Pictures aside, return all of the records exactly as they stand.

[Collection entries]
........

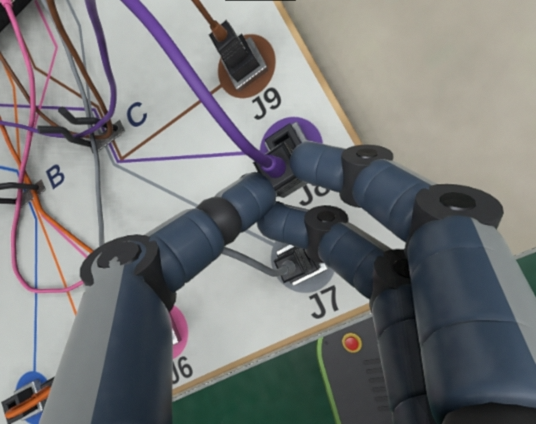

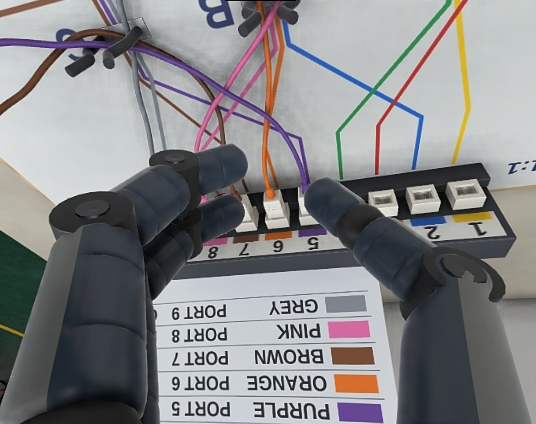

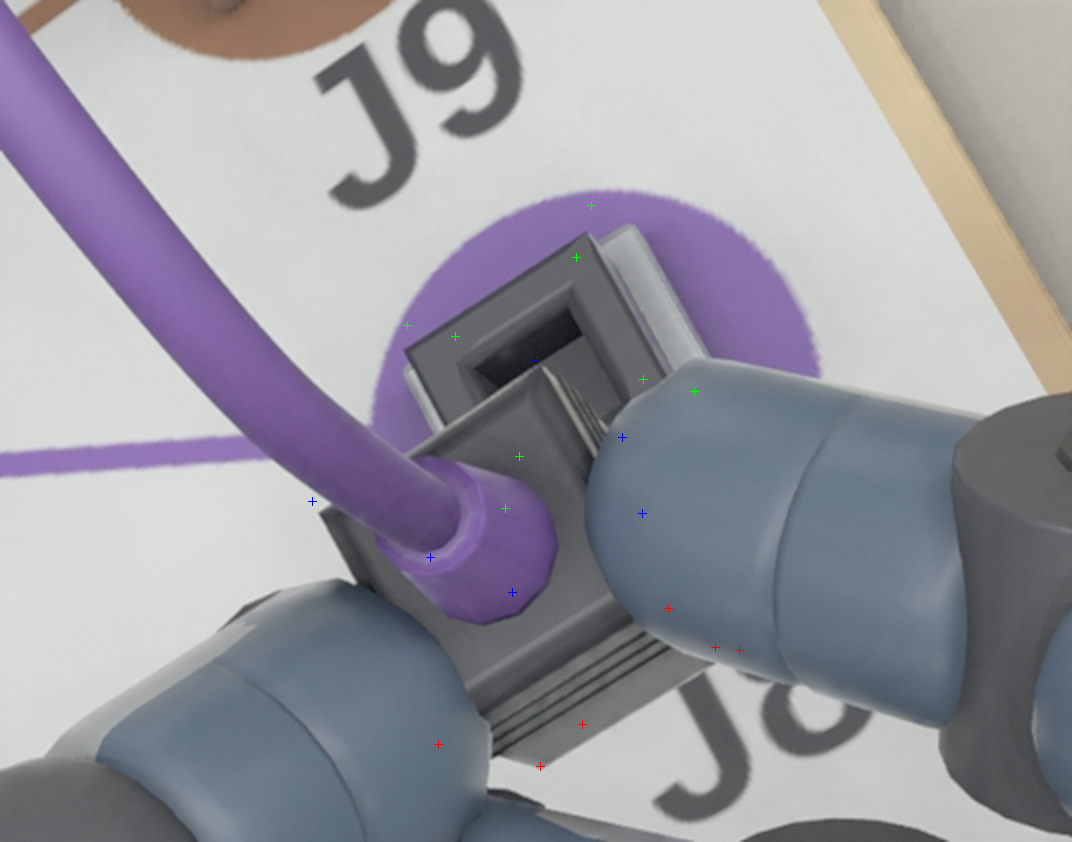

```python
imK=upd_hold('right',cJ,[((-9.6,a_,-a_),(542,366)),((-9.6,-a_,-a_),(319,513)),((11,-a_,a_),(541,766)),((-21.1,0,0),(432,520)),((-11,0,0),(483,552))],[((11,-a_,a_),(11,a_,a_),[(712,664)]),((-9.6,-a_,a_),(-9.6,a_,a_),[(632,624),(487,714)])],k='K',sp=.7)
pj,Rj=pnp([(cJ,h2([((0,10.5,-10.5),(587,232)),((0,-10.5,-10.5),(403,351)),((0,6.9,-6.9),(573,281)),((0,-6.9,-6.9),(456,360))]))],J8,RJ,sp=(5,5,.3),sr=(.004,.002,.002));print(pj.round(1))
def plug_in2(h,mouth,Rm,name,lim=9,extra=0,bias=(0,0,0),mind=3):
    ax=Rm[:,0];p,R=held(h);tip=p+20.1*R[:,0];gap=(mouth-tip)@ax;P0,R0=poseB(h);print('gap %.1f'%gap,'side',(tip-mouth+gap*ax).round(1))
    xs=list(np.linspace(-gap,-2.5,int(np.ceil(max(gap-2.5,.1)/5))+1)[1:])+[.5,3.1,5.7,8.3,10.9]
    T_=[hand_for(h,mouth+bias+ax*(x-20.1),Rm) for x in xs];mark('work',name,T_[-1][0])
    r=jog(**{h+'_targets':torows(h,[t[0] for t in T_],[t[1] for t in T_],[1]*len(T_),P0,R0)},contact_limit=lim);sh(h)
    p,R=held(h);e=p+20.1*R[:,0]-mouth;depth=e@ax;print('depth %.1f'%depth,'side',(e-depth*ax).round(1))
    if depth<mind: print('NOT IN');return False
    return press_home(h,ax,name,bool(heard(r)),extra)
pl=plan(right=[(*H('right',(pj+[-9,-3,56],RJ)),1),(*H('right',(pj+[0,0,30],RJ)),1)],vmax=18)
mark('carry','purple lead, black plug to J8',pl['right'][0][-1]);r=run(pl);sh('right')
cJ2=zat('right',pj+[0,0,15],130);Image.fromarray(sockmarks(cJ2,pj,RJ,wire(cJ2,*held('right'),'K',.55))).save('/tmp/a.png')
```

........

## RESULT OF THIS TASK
```python
imK=upd_hold('right',cJ,[((-9.6,a_,-a_),(542,366)),((-9.6,-a_,-a_),(319,513)),((11,-a_,a_),(541,766)),((-21.1,0,0),(432,520)),((-11,0,0),(483,552))],[((11,-a_,a_),(11,a_,a_),[(712,664)]),((-9.6,-a_,a_),(-9.6,a_,a_),[(632,624),(487,714)])],k='K',sp=.7)
pj,Rj=pnp([(cJ,h2([((0,10.5,-10.5),(587,232)),((0,-10.5,-10.5),(403,351)),((0,6.9,-6.9),(573,281)),((0,-6.9,-6.9),(456,360))]))],J8,RJ,sp=(5,5,.3),sr=(.004,.002,.002));print(pj.round(1))
def plug_in2(h,mouth,Rm,name,lim=9,extra=0,bias=(0,0,0),mind=3):
    ax=Rm[:,0];p,R=held(h);tip=p+20.1*R[:,0];gap=(mouth-tip)@ax;P0,R0=poseB(h);print('gap %.1f'%gap,'side',(tip-mouth+gap*ax).round(1))
    xs=list(np.linspace(-gap,-2.5,int(np.ceil(max(gap-2.5,.1)/5))+1)[1:])+[.5,3.1,5.7,8.3,10.9]
    T_=[hand_for(h,mouth+bias+ax*(x-20.1),Rm) for x in xs];mark('work',name,T_[-1][0])
    r=jog(**{h+'_targets':torows(h,[t[0] for t in T_],[t[1] for t in T_],[1]*len(T_),P0,R0)},contact_limit=lim);sh(h)
    p,R=held(h);e=p+20.1*R[:,0]-mouth;depth=e@ax;print('depth %.1f'%depth,'side',(e-depth*ax).round(1))
    if depth<mind: print('NOT IN');return False
    return press_home(h,ax,name,bool(heard(r)),extra)
pl=plan(right=[(*H('right',(pj+[-9,-3,56],RJ)),1),(*H('right',(pj+[0,0,30],RJ)),1)],vmax=18)
mark('carry','purple lead, black plug to J8',pl['right'][0][-1]);r=run(pl);sh('right')
cJ2=zat('right',pj+[0,0,15],130);Image.fromarray(sockmarks(cJ2,pj,RJ,wire(cJ2,*held('right'),'K',.55))).save('/tmp/a.png')
```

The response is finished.